Fighting Discouragement and Finding Freedom in Authenticity


Freelance writing is a rollercoaster. One week, you feel like you're on the brink of something big, and the next, you're staring at two acceptance emails that barely cover the cost of a grocery store impulse buy. 

Recently, I landed two pieces—wins, technically—but the pay was so low that even a kid with a paper route might demand better wages. It’s disheartening. And discouragement has a way of slinking in, whispering that maybe I’m not as good as I thought, maybe the effort isn’t worth it. 

But then, in the midst of that frustration, I had a realization—one far more valuable than any paycheck. I finally connected the dots on how years of being undiagnosed and unknowingly masking my neurodivergence have affected my mental health. 

It’s been exhausting, constantly bending and shifting to fit into spaces that weren’t designed for me. And now that I see it clearly, it’s freeing. For the first time, I feel like I can just be myself. Maybe that’s the real win. 

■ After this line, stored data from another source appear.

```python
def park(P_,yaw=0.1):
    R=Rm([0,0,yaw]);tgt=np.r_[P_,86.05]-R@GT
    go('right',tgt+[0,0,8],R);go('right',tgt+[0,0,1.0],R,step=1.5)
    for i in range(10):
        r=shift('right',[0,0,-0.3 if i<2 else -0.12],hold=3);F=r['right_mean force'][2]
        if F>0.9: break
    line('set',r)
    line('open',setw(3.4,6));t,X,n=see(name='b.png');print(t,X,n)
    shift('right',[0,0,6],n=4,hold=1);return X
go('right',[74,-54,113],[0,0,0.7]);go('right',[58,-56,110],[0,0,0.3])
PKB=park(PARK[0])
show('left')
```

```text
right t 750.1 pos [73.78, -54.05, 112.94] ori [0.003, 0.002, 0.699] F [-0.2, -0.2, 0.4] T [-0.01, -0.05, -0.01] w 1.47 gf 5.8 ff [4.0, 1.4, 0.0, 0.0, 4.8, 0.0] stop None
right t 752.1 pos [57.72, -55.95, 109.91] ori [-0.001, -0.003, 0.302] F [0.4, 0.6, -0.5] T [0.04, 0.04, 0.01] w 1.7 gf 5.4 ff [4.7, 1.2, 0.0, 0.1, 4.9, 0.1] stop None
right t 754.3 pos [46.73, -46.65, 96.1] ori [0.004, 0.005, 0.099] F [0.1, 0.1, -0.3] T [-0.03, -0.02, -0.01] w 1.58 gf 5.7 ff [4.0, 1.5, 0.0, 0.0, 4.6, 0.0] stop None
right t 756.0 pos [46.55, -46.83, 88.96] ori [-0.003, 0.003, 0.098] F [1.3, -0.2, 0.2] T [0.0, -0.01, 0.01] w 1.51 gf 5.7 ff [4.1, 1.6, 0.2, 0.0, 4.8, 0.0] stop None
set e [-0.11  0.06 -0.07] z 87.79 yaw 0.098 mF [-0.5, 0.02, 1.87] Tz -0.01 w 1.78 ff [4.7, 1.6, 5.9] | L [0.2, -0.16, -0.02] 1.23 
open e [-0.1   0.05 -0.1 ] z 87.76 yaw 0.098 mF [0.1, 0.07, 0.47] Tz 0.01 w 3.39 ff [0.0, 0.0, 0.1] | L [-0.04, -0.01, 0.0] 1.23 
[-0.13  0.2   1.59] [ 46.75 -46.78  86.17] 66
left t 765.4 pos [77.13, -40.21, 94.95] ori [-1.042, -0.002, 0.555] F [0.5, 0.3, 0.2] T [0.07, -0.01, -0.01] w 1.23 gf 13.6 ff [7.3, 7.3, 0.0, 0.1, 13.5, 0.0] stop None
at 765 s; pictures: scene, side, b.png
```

If I’m not spending all my energy trying to be what I think the world expects, then I can put that energy into writing that feels honest and alive. Maybe that means shifting what I create, leaning into the kind of work that excites me rather than chasing what I think will land. Maybe it means letting Beyond the Balcony reflect that authenticity—embracing the unique rather than chasing the marketable. 

The money still matters (because bills don’t accept "personal growth" as payment), but so does the work that actually feels like mine. So, I’m going to try something radical: focus on what excites me and trust that the right opportunities will follow. 

Let’s see where this leads.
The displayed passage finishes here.